Segmentation methods
Several references have been made to the traditional transportation dataset structure of short segments with repeating attributes. This is a perfectly valid way to go if you have a manageable number of segments and relatively few changes to the system other than added facilities, which is the case for most local governments. Once built, roads are rarely removed. Subdivisions add new mileage. Annexation may change jurisdiction for a road, but it does not eliminate the road itself. Most capacity projects will widen a road, not change its location. All in all, this is a relatively stable situation where editing means adding new roads as they are opened to traffic.
The least demanding way to accommodate the needs of smaller datasets is to break roads and other linear facilities at intersections, but not to actually create intersection features. The resulting “independent” segments work fine for basic mapping needs and geocoding. The viewer will not be able to discern that a given line segment is composed of smaller pieces.
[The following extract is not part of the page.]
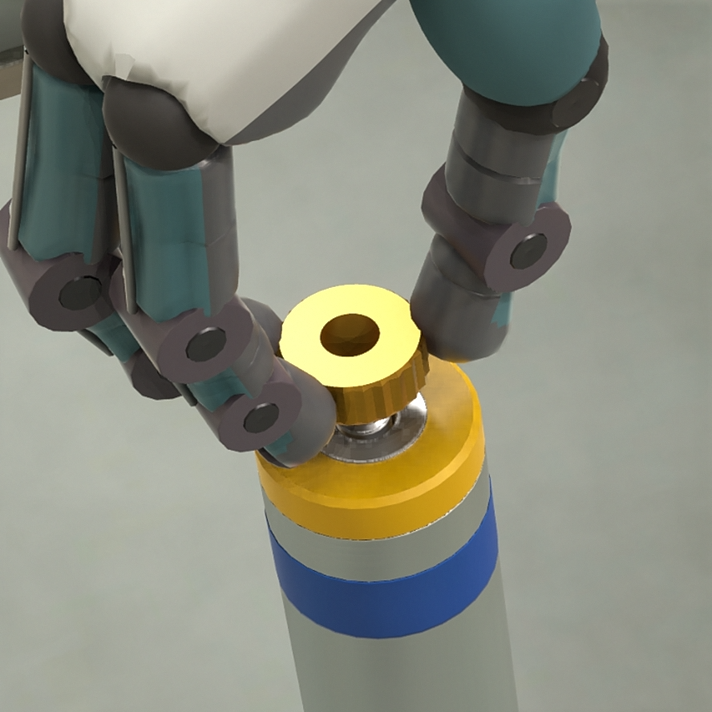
Figure 4.9 Independent segments The simplest approach to making a transport dataset is to create independent segments representing linear portions of the total system. A typical way to do this is to segment longer facilities at intersections. Each segment gets the same set of attributes so that values extending across segment termini are duplicated for all segments to which the value applies. You can use segment attributes to determine line symbology, or create separate map layers to represent each kind of facility.
Some database designers may argue that this simple design is inefficient. Although you will have to duplicate much data for contiguous segments of the same facility, this overhead only applies as a facility is added to the dataset. This initial workload may be offset by avoiding more complicated structures that impose their own overhead. You also do not need perfect geometry with no overlaps or gaps unless you plan to build a navigable network.